Calculates the fraction of reads from cross-sample contamination based on summary tables from getpileupsummaries. Output to be used with filtermutectcalls.

Input

name:type
description
pattern

meta:map

Groovy Map containing sample information e.g. [ id:‘test’ ]

pileup:file

File containing the pileups summary table of a tumor sample to be used to calculate contamination.

*.pileups.table

matched:file

File containing the pileups summary table of a normal sample that matches with the tumor sample specified in pileup argument.

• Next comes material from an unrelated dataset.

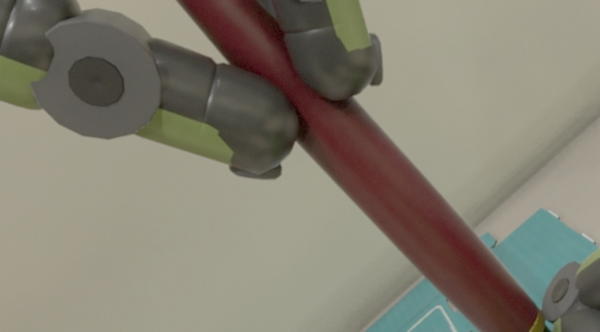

This is an optional input.

*.pileups.table

Output

name:type
description
pattern

contamination

meta:file

File containing the contamination table.

*.contamination.table

*.contamination.table:file

File containing the contamination table.

*.contamination.table

segmentation

meta:file

output table containing segmentation of tumor minor allele fractions (optional)

*.segmentation.table

*.segmentation.table:file

output table containing segmentation of tumor minor allele fractions (optional)

*.segmentation.table

versions

versions.yml:file

File containing software versions

versions.yml

Tools

gatk4
Apache-2.0

Developed in the Data Sciences Platform at the Broad Institute, the toolkit offers a wide variety of tools with a primary focus on variant discovery and genotyping. Its powerful processing engine and high-performance computing features make it capable of taking on projects of any size.